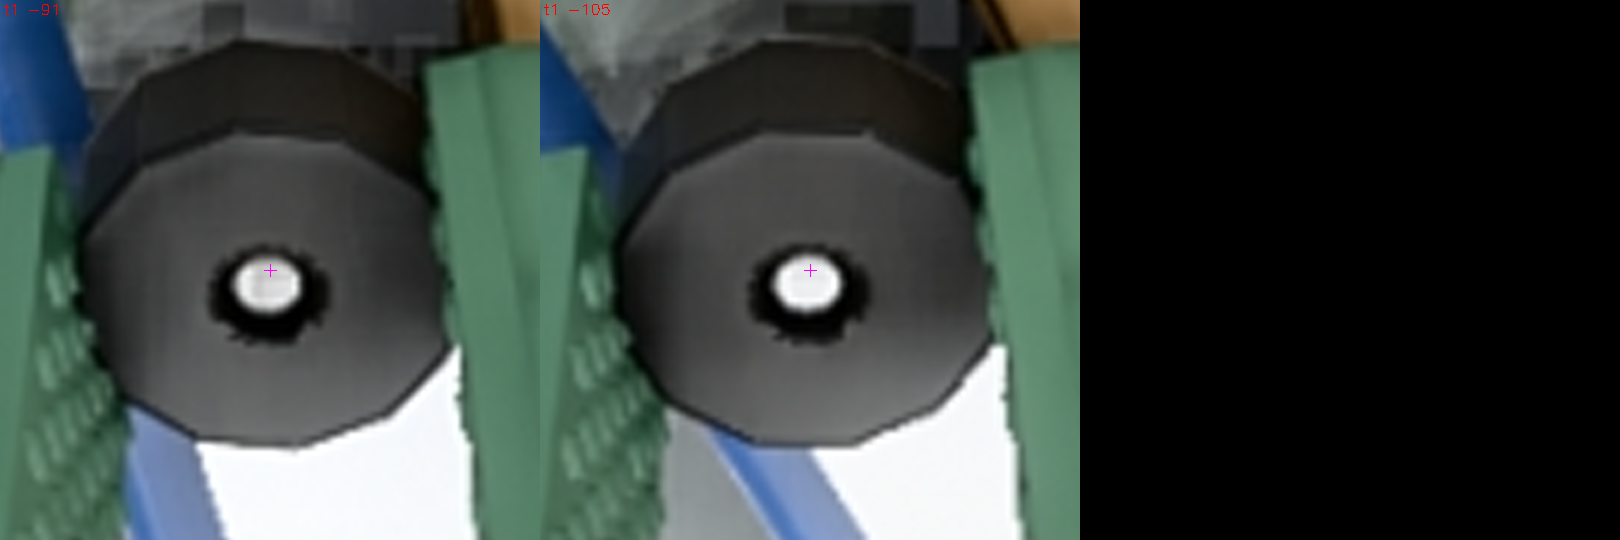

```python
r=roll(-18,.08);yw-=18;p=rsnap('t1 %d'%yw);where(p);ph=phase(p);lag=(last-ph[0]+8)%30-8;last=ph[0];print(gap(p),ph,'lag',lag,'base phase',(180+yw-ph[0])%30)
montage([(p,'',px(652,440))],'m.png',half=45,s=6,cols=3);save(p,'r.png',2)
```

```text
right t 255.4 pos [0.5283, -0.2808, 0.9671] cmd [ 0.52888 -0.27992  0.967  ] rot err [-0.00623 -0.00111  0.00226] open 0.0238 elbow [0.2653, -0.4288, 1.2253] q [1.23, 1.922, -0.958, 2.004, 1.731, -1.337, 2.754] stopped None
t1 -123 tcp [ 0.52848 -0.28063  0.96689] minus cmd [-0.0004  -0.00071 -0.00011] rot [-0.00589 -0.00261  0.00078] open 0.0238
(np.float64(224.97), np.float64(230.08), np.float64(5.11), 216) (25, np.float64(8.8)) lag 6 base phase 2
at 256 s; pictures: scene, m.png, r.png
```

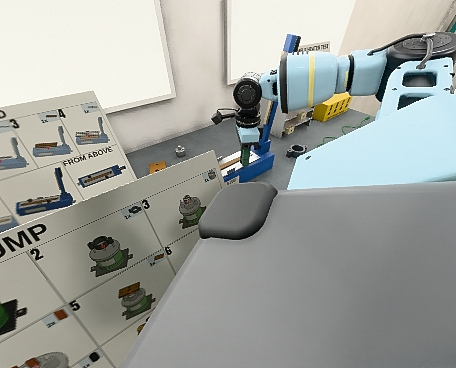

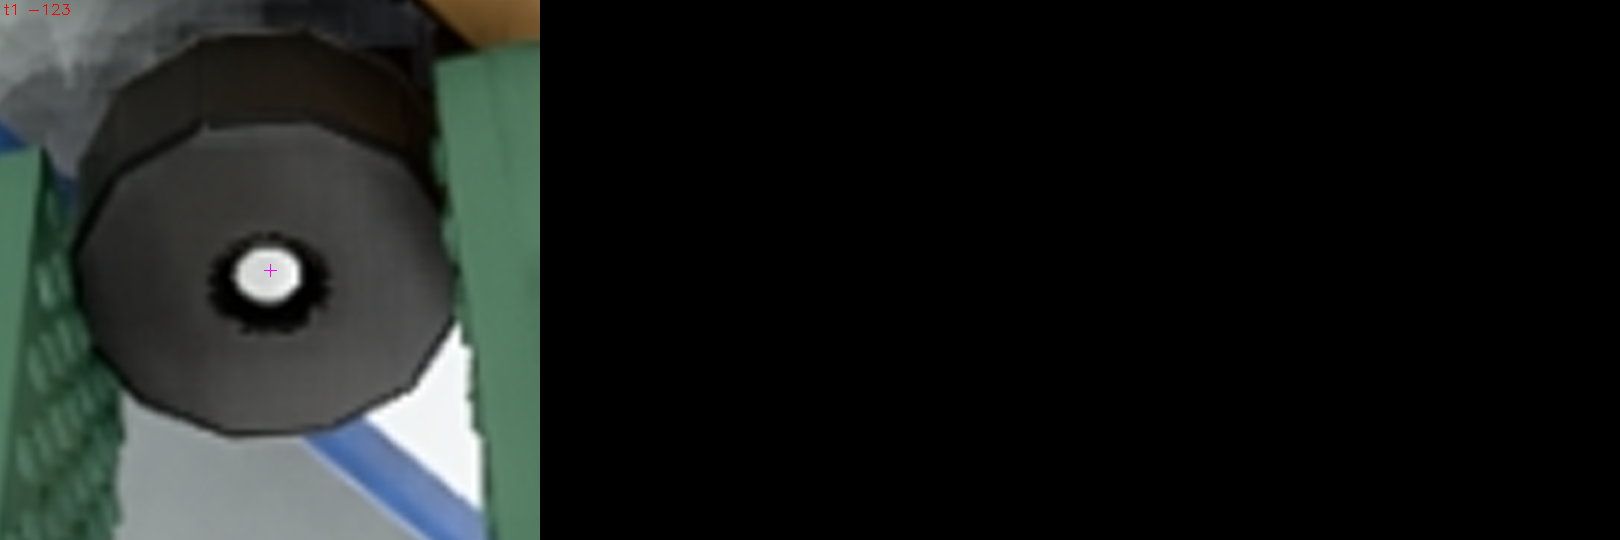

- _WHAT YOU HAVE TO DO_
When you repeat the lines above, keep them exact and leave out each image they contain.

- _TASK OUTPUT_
```python
r=roll(-18,.08);yw-=18;p=rsnap('t1 %d'%yw);where(p);ph=phase(p);lag=(last-ph[0]+8)%30-8;last=ph[0];print(gap(p),ph,'lag',lag,'base phase',(180+yw-ph[0])%30)
montage([(p,'',px(652,440))],'m.png',half=45,s=6,cols=3);save(p,'r.png',2)
```

```text
right t 255.4 pos [0.5283, -0.2808, 0.9671] cmd [ 0.52888 -0.27992  0.967  ] rot err [-0.00623 -0.00111  0.00226] open 0.0238 elbow [0.2653, -0.4288, 1.2253] q [1.23, 1.922, -0.958, 2.004, 1.731, -1.337, 2.754] stopped None
t1 -123 tcp [ 0.52848 -0.28063  0.96689] minus cmd [-0.0004  -0.00071 -0.00011] rot [-0.00589 -0.00261  0.00078] open 0.0238
(np.float64(224.97), np.float64(230.08), np.float64(5.11), 216) (25, np.float64(8.8)) lag 6 base phase 2
at 256 s; pictures: scene, m.png, r.png
```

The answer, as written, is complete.